Venue details

Address (not for correspondence):
Roseville Community Centre , Le Petit Bouet, St Peter Port, Guernsey, Channel Islands, GY1 2BY

Opening hours

Days & Times: Wednesday 3.15pm - 7pm and Saturdays 8.30am to 4pm

Centre charges

No charge for service

Services available here

Supported contact

Supervised contact

Handover

Supervised contact assessment

Escorted contact

Life story identity contact

Enhanced Accredited

Virtual Contact (Supervised)

Contact

Telephone: 01481 726473

Alternative: 07781 138504

Email: supervisedcontact@gccc.org.gg

Notes from this centre

COVID-19 UPDATE: Centre is open for contact sessions from 1st July 2020 (updated 11.8.20)

Accreditation Summary

Date: 20/01/2022

Summary:

Guernsey Child Contact Centre is a well-managed small charity offering supported, supervised and handover contacts based at Roseville Community Centre in St Peter’s Port. The centre has full use of the building, renting it from Guernsey Housing Association and comes under the umbrella of ‘Safer’ – a larger charity that oversees the domestic abuse strategy and services for the islands. The service is based in a community complex with car parking, in the town centre on the main bus routes. Referrals come from the Family Proceedings Advisory Service (FPA) which was formerly known as the Safeguarder Service and works for the Courts, independently of any other States Committees or agency, to safeguard and promote the interests of children and young people involved in Family Court proceedings and ensure that children’s views are heard. It incorporates the Family Mediation Service. Guernsey Child Contact Centre can take both public and private law referrals, but predominantly operates within private law proceedings.
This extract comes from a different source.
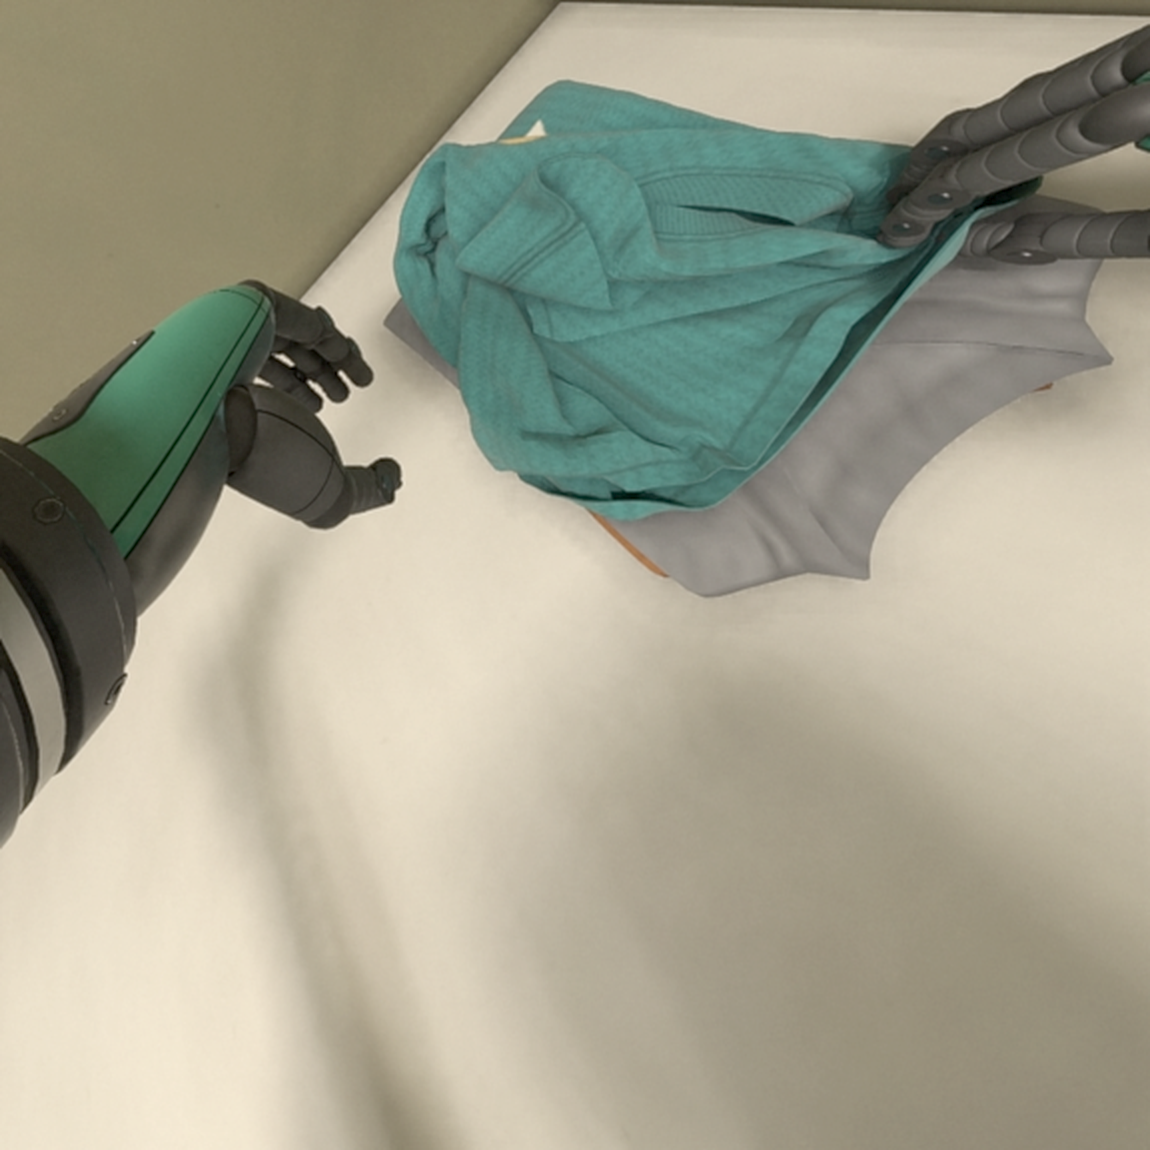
The reaccreditation, due to the covid pandemic, took place via MS Teams.

Guernsey Child Contact Centre has been operating since 2008, initially as a supported centre based in a church building.  With the support of the then NACCC Regional Support Manager they were able to develop the supervised service.  For the past six years the manager has been in post working with six centre co-ordinators/contact supervisors and six volunteers, the latter covering the supported centre.
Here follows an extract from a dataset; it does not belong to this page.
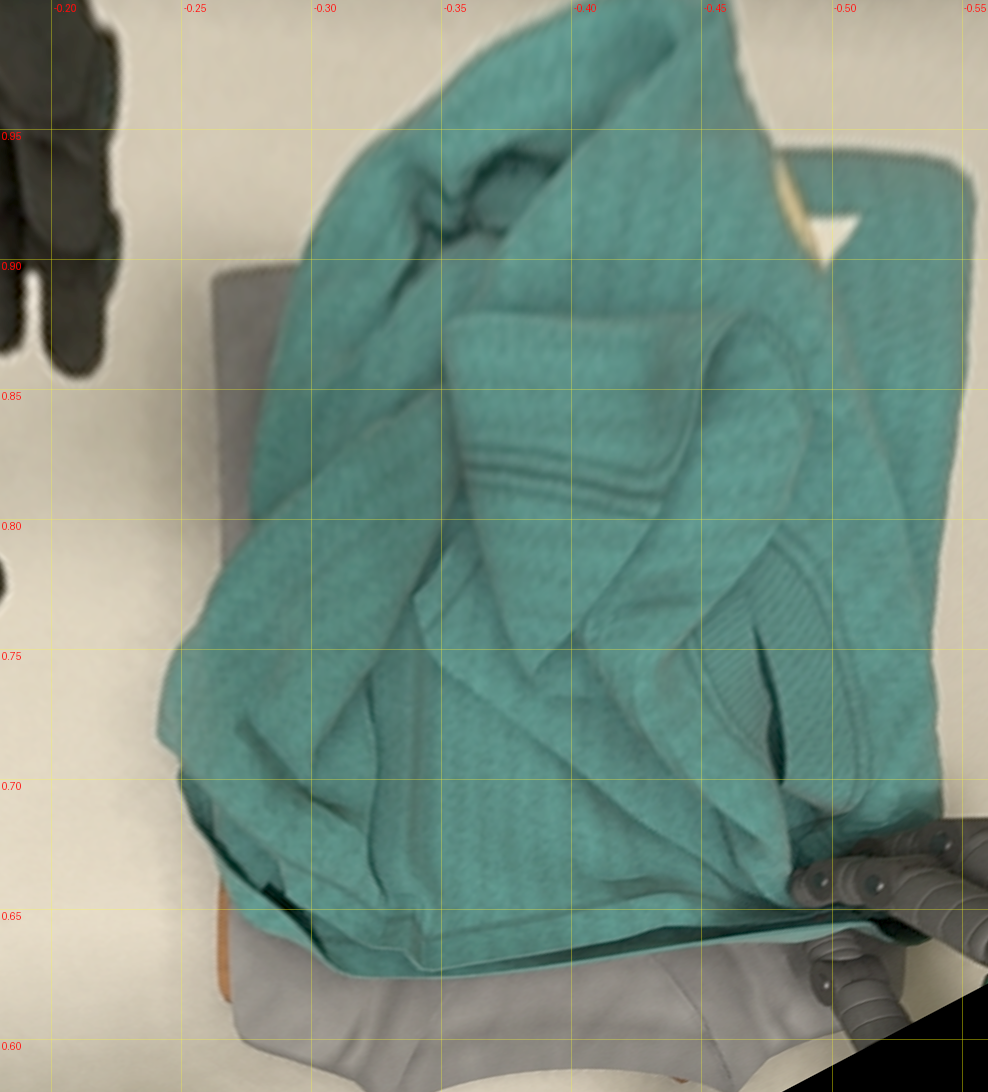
The building presents as a child friendly service with well-resourced contact rooms. the premises are in very good condition, well ventilated, safety checked with good furnishings and equipment. There are ample toilets, including an accessible one and baby changing facilities are available. There are a range of leaflets and guidelines available for both parents and referrers about contact services and information regarding what children need when parents separate.

At the pre-visit meeting parents are given a pack which covers everything that has been discussed in the meeting, ie guidelines, contract, rules, policies etc. Every case at the centre is allocated a lead supervisor and a back-up supervisor and each worker has a role with the family, eg one worker will accompany the non-resident parent into the contact room and the back-up supervisor will welcome the child into the centre and spend time with them making sure they are feeling OK and not upset/worried before escorting them to the allocated room for contact. On occasions these roles are reversed. The non-resident parent attends 15 minutes prior to contact starting and leaves at least 15 minutes after contact is finished. At the time of the report, lateral flow tests and temperature were being taken on arrival. If parents are needing a handover service and are happy to meet but need a level of support, the supervisor can be present for the handover. The centre also has CCTV covering the outside area and parents wishing to return children after the centre has closed can choose to do this in front of the cameras for added protection. The service has also facilitated limited virtual contact, predominantly used during lockdown.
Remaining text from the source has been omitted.